I’ve been following the release of “The Last Jedi” with some interest, primarily because of the odd contrast between the rave reviews, glowing publicity, and the complete and total lack of substance.
“The Last Jedi’ Dominates Christmas Box Office, Nears $400 Million in US”
Google keeps running a poll declaring 86% of people just loved “The Last Jedi.” I’ve yet to find one single person. I talked to a kid recently who told me, “it was cool.” A bit amusing, he also could not tell me what was cool about it and confessed he hadn’t really paid attention to the movie at all.
So basically he was so bored, his whole psyche just got up and took a trip to the pink forest.
Spoiler alert, I haven’t seen it either and have no intention of going. I do however, have fond memories of my dad and I practically camping out on the streets of Hollywood to see the original Star Wars. Good times, long, long ago.
My interest is really in culture, perceptions, and publicity, especially brain washing and social engineering. The deliberate hype around the Last Jedi is a fascinating bit of social engineering. There is an agenda here that goes beyond selling movie tickets and merchandise.
It’s not unlike the Paul Revere story as immortalized by Henry Wadsworth Longfellow’s poem, “Paul Revere’s Ride.” Everyone knows Paul Revere single-handedly rode through the countryside warning people, “the British are coming, the British are coming.”
Except he never really said that, the British weren’t really coming, and he wasn’t alone but merely one of perhaps 40 riders. Also, he’s the one guy in the whole bunch who managed to get himself promptly captured and detained. So he didn’t even get much riding done.
Why is Paul Revere the stuff of legends while those other 40 men have been forgotten? Paul Revere had a better publicist……Henry Wadsworth Longfellow.
Never underestimate the power of poets to shape how we think about things.
Besides selling movie tickets, there is a pretty clear girl-power agenda at play with The Last Jedi, or rather a feminist one of the political sort. You can tell by all the merchandise, “the force is female” shirts, and the story line. Clearly the Jedi is now female, heck the whole darn force is now female.
Douglas Ernst always has some podcasts and reviews I enjoy. He didn’t disappoint in this post either, “Last Jedi: Rian Johnson’s middle finger chin scratch to confident men.”
So I take it he is yet another member of Google’s “86% of us just loved it” demographic?

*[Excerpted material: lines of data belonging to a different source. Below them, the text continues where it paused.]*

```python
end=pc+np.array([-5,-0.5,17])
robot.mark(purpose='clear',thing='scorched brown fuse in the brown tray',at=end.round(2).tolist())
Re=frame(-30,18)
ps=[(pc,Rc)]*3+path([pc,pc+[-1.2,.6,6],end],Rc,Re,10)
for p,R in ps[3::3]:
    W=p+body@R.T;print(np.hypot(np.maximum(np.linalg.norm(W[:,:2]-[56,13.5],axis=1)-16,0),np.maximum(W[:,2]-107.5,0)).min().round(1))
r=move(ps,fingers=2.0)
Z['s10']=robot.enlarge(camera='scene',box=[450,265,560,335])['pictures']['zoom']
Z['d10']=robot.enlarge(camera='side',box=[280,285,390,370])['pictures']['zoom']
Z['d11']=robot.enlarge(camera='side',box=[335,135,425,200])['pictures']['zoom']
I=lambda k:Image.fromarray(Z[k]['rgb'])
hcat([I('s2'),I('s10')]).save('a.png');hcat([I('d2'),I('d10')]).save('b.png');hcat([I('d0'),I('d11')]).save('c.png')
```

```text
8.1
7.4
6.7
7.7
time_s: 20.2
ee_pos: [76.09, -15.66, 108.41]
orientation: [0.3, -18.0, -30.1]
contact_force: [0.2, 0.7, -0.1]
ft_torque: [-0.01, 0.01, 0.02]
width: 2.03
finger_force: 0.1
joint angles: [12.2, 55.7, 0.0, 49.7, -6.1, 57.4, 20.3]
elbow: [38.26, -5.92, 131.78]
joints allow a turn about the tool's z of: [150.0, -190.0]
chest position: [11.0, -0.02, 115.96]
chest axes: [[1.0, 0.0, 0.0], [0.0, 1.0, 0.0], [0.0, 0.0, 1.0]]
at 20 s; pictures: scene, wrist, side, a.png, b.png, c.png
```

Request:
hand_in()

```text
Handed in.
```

This is a biology blog after all, and one thing I keep taking away from all this, is that you just can’t change biology. You cannot change the dynamics between men and women, unlike the way you can spin a bit of romanticism about Paul Revere. He was actually a real guy, he was there at the time, and he was a revolutionary. So everything else just becomes poetic license and behold, he is now transformed into a legendary hero. But the essence of who and what Paul Revere was remains the same.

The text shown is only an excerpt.